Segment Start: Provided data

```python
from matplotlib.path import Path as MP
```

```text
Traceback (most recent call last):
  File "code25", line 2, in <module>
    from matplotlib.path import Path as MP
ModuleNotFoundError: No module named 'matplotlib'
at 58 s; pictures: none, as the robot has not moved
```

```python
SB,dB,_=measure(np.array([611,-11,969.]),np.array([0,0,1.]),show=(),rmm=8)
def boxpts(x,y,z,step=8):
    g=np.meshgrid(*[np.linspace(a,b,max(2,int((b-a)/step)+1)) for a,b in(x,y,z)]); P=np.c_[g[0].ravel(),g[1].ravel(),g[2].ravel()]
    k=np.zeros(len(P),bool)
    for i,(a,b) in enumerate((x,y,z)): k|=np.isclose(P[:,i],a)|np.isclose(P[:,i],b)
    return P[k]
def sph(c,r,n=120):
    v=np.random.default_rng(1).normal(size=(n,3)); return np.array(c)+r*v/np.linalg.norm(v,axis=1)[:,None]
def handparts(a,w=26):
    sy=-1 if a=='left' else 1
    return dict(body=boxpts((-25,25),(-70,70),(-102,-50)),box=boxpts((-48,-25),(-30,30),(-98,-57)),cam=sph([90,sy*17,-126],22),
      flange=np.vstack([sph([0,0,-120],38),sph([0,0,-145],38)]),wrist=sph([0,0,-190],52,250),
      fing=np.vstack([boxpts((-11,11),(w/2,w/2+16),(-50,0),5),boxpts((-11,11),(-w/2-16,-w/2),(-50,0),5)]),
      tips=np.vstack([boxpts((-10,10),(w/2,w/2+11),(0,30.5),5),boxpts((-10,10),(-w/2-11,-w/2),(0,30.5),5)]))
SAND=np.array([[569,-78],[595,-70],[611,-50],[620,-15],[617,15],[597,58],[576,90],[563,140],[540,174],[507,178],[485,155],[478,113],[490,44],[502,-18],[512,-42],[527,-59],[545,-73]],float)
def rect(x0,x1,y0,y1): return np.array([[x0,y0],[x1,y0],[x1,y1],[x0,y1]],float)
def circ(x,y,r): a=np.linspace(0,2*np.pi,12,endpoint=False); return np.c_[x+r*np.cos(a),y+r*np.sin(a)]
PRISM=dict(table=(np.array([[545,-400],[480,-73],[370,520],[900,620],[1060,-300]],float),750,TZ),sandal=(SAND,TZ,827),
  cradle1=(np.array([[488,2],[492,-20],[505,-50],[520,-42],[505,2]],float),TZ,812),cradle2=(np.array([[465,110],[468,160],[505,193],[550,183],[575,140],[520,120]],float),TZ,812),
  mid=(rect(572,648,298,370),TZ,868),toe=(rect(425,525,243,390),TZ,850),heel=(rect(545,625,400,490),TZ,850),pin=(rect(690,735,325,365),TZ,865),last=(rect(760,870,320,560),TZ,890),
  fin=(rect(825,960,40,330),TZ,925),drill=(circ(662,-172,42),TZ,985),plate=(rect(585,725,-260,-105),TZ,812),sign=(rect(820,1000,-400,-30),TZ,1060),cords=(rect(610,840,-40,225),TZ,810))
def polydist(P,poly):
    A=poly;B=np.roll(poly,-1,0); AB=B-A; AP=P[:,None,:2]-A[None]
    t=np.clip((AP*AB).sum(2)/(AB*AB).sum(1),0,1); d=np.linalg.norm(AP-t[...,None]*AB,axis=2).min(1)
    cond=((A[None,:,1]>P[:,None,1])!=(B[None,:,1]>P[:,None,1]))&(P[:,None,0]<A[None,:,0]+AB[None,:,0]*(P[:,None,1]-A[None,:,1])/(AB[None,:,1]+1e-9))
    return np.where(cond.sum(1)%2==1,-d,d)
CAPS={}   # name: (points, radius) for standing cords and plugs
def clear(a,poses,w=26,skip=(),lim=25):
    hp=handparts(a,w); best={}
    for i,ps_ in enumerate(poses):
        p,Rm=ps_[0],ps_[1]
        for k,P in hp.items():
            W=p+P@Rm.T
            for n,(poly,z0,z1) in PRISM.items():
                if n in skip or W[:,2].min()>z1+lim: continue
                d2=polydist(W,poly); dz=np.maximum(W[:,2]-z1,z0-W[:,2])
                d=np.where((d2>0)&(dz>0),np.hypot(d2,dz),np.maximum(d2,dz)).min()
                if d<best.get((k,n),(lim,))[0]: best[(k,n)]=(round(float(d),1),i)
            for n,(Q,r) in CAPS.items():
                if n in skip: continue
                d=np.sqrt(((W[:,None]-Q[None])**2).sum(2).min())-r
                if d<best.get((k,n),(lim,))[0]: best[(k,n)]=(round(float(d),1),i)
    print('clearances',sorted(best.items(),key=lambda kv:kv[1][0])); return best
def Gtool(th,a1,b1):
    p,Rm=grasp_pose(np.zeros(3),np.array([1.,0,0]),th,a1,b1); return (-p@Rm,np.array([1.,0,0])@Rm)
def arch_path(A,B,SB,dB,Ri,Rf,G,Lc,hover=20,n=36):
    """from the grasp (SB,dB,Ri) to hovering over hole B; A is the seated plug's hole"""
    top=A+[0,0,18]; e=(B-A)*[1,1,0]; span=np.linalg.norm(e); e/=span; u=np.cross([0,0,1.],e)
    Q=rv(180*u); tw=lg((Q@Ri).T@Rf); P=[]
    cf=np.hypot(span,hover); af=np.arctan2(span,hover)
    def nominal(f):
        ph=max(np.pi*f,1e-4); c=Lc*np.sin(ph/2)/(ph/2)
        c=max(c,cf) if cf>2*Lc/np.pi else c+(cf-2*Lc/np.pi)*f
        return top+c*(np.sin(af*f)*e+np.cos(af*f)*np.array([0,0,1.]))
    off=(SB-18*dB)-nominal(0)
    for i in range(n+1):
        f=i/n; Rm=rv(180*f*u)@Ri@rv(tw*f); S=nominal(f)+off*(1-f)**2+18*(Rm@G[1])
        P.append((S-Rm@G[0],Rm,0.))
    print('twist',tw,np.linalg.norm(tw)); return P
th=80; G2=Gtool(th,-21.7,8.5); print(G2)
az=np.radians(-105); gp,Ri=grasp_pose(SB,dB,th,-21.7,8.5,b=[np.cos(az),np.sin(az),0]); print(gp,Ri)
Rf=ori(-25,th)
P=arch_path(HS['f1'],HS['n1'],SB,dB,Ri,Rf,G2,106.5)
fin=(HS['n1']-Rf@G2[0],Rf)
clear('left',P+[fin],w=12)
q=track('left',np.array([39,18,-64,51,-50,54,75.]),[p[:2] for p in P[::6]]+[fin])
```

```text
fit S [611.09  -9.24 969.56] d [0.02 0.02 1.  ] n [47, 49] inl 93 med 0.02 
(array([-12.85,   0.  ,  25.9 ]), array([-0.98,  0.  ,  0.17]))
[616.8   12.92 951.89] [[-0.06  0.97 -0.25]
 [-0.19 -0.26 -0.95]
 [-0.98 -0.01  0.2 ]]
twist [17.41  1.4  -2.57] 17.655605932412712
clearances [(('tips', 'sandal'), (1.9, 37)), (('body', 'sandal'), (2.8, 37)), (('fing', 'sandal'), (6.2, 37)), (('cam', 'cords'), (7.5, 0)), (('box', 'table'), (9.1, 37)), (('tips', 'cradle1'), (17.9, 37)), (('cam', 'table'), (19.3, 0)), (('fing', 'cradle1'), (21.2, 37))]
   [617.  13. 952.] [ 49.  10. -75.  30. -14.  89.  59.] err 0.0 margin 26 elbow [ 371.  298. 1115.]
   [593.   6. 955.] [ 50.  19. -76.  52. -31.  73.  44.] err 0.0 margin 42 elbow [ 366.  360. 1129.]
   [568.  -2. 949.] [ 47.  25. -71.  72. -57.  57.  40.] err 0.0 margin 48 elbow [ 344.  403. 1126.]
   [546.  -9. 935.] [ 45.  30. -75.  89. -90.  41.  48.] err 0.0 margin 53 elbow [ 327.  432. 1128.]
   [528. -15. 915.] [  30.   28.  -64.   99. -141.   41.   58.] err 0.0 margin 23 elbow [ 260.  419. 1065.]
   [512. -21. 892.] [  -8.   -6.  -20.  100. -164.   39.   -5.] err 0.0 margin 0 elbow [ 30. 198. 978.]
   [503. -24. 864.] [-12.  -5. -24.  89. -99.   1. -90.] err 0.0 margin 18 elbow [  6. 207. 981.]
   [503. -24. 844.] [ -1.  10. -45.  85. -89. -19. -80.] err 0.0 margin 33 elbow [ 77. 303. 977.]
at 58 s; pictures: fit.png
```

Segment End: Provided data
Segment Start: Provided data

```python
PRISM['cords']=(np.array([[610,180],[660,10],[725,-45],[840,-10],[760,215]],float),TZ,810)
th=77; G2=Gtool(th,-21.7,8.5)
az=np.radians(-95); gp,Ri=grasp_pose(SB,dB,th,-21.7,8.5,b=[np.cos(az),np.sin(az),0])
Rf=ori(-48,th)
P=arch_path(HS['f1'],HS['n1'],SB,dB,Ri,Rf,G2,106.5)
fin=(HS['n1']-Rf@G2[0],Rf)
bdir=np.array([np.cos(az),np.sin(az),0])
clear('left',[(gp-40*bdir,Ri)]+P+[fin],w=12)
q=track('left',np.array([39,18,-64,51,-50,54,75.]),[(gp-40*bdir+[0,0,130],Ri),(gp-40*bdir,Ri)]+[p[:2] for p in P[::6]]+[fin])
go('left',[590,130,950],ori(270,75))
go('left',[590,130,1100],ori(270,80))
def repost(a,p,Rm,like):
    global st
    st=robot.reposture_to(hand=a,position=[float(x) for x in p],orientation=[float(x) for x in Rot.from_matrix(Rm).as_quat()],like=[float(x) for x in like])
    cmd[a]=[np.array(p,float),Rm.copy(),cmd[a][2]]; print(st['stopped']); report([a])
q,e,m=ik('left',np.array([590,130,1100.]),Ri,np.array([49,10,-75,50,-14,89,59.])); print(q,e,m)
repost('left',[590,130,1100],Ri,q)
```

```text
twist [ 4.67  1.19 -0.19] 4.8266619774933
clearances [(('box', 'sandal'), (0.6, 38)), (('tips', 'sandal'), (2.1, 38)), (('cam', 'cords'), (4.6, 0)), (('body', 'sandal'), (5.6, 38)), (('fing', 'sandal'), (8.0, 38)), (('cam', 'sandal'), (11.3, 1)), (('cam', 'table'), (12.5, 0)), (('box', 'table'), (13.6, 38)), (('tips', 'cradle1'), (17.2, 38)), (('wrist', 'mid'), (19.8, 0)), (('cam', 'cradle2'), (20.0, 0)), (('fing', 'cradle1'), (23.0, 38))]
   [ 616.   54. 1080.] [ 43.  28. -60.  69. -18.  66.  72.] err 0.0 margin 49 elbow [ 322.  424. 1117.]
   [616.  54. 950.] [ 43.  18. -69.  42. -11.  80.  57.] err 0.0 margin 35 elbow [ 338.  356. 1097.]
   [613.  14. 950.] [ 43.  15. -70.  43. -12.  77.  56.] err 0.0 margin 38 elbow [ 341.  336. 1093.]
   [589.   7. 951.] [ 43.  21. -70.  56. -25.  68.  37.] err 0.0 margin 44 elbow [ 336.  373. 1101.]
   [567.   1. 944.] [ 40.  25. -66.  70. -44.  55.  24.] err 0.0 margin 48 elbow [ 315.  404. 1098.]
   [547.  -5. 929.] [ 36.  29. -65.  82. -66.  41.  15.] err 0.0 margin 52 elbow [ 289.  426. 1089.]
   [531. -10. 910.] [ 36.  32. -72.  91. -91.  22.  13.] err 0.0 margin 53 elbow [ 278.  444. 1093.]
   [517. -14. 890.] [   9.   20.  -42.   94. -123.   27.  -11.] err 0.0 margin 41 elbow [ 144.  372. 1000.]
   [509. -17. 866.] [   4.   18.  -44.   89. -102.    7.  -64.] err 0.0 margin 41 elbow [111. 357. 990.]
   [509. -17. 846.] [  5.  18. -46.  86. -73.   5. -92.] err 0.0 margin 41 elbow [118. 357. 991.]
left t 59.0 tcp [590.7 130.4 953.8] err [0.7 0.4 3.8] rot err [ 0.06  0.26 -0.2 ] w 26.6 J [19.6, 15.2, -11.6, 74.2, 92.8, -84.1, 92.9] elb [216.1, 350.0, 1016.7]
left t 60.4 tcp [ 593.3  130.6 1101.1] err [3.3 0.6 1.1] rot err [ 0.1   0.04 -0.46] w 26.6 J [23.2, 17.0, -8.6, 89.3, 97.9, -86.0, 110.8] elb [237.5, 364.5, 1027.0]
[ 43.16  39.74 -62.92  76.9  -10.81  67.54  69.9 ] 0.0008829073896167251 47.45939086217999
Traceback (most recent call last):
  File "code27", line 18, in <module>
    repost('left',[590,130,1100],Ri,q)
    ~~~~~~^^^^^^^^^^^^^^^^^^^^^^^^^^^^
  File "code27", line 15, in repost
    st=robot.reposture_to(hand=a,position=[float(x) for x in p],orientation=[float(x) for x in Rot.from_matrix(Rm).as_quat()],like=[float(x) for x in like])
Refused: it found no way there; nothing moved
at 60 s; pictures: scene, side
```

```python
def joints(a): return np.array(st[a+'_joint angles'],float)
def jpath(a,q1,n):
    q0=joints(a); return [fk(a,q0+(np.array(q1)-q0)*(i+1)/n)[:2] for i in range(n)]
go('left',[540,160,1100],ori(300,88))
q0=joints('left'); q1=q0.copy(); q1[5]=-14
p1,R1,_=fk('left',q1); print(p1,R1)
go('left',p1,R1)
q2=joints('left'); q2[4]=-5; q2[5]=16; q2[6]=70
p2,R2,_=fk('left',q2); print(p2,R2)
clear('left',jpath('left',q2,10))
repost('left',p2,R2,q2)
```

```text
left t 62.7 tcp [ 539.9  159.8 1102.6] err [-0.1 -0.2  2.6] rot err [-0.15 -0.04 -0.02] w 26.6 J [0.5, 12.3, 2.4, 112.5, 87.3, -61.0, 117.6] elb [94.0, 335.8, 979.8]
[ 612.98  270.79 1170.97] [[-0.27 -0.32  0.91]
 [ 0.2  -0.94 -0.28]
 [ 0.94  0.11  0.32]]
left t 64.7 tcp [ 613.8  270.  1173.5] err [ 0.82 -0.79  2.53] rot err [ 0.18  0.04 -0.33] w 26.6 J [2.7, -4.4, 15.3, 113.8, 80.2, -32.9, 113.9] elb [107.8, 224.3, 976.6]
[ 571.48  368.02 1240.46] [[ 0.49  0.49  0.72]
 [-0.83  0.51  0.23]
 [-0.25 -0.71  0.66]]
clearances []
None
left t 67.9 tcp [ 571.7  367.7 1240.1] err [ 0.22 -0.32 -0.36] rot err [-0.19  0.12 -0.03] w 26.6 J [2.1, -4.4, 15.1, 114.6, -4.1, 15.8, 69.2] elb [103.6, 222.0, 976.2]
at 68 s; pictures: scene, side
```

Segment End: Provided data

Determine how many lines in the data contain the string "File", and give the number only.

3